- Genre: Documentary
- Country of origin: United States
- Original language: English
- No. of episodes: 6

Production
- Executive producers: Fenton Bailey; Randy Barbato; Nikki Calabrese; Nelson Walters; Nancy Abraham; Lisa Heller;
- Producers: Christi Martinelli; Steven Sims;
- Cinematography: Diego Lopez; Arlene Nelson;
- Editors: Francy Kachler; George Mandi; Chris McKinley; Ryan Neill;
- Running time: 28-29 minutes
- Production companies: HBO Documentary Films; World of Wonder;

Original release
- Network: HBO
- Release: August 2 – August 16, 2021

= Small Town News: KPVM Pahrump =

American documentary miniseries

Small Town News: KPVM Pahrump is an American documentary miniseries. It follows news station KPVM-LD in Pahrump, Nevada, and centers around news anchor Deanna O'Donnell, as they take on the challenge of expanding into the Las Vegas market. It consists of 6 episodes and premiered on August 2, 2021, on HBO.

==Plot==
Vern Van Winkle, the owner of KPVM-LD in Pahrump, Nevada, takes on the challenge of expanding into the Las Vegas market for more exposure.

==Episodes==

| No. | Title | Original release date | U.S. viewers (millions) |
|---|---|---|---|
| 1 | "Our Top Story" | August 2, 2021 | N/A |
| 2 | "Quitting Season" | August 2, 2021 | N/A |
| 3 | "Pahrump Gets Trumped" | August 9, 2021 | N/A |
| 4 | "Trunk or Treat" | August 9, 2021 | N/A |
| 5 | "Electile Dysfunction" | August 16, 2021 | N/A |
| 6 | "Vegas or Bust" | August 16, 2021 | N/A |

==Production==
Fenton Bailey and Randy Barbato came across KPVM-LD while working on their documentary Heidi Fleiss: The Would-Be Madam of Crystal, the two decided to then pitch a television series about the station, however, they could not get a network interested in a pilot. Bailey and Barbato also found Public-access television to be a ground for new talent and ideas.
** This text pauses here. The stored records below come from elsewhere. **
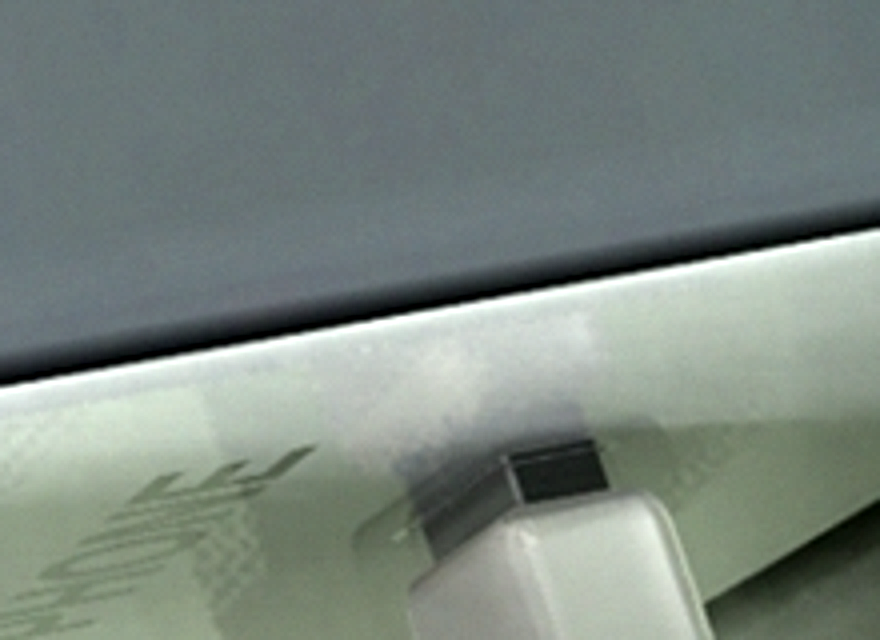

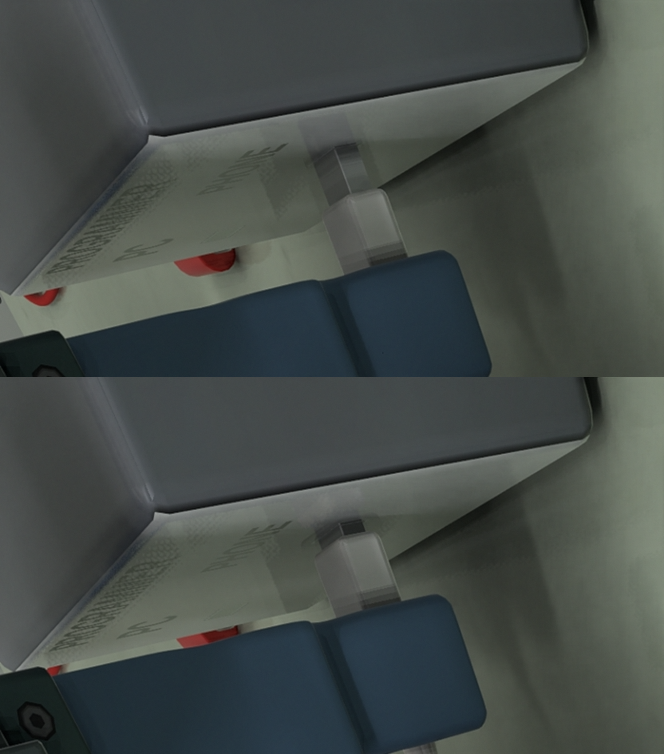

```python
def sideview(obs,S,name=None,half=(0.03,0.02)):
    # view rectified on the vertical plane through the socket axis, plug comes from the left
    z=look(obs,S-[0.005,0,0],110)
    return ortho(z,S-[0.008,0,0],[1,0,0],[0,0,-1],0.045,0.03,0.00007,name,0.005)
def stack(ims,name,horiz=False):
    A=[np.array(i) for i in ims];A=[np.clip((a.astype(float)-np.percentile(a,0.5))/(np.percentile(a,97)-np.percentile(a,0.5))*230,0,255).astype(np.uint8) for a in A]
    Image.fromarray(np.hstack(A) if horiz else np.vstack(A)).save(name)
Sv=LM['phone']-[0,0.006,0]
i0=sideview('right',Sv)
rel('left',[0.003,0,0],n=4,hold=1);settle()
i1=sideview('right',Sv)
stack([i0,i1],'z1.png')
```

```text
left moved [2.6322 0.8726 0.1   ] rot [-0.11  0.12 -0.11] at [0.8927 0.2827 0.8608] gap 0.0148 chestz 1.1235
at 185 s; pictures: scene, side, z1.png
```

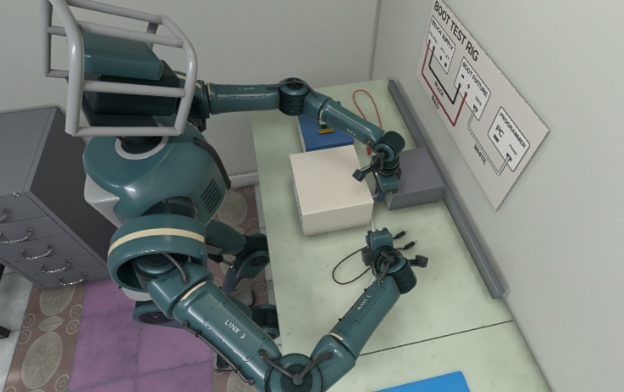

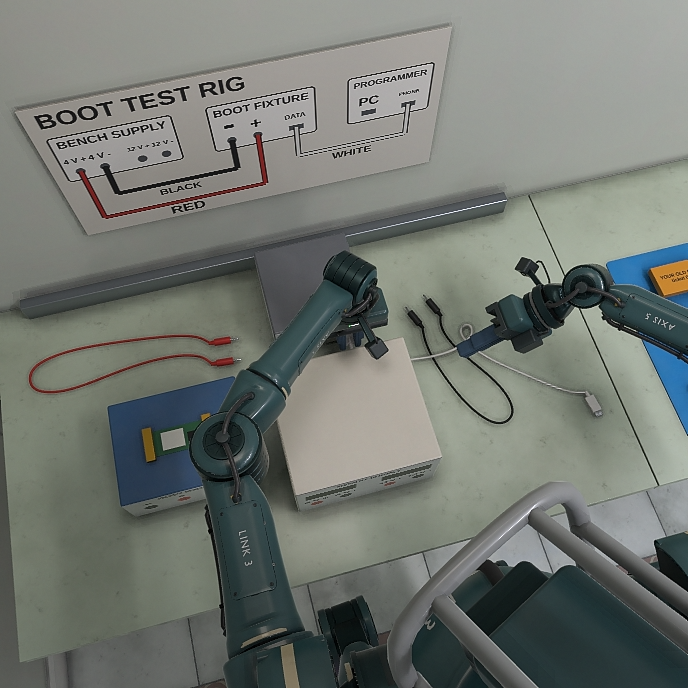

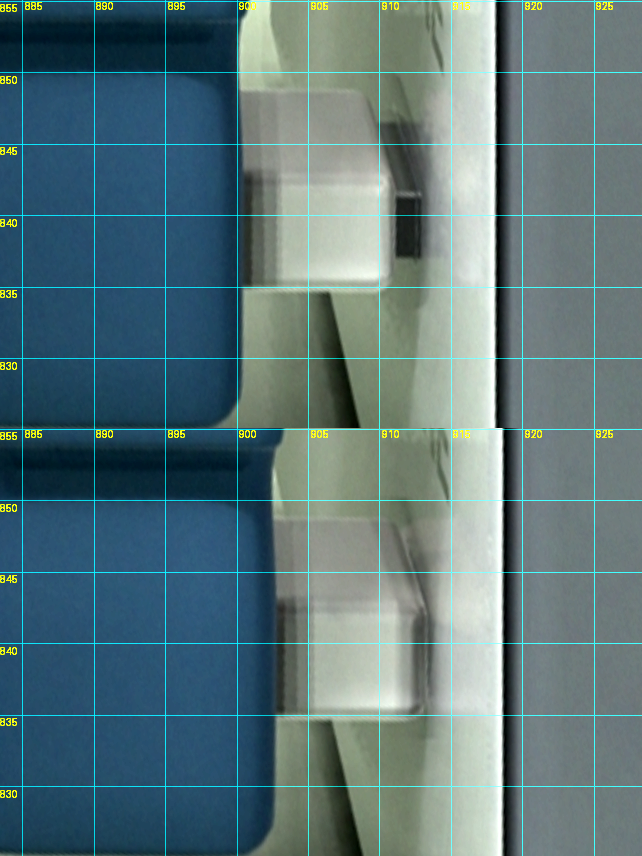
The series picked up traction at the end of 2017, with principal photography commencing in January 2020. The series doesn't have a credited director due to the fact not everyone was on set or involved with the edit, with editing taking longer than filming.

In June 2021, it was announced HBO would produce and distribute the series, with Fenton Bailey and Randy Barbato serving as executive producers under their World of Wonder banner.

==Reception==
On Rotten Tomatoes, the series holds an approval rating of 71% based on 7 critic reviews, with an average rating of 9.00/10.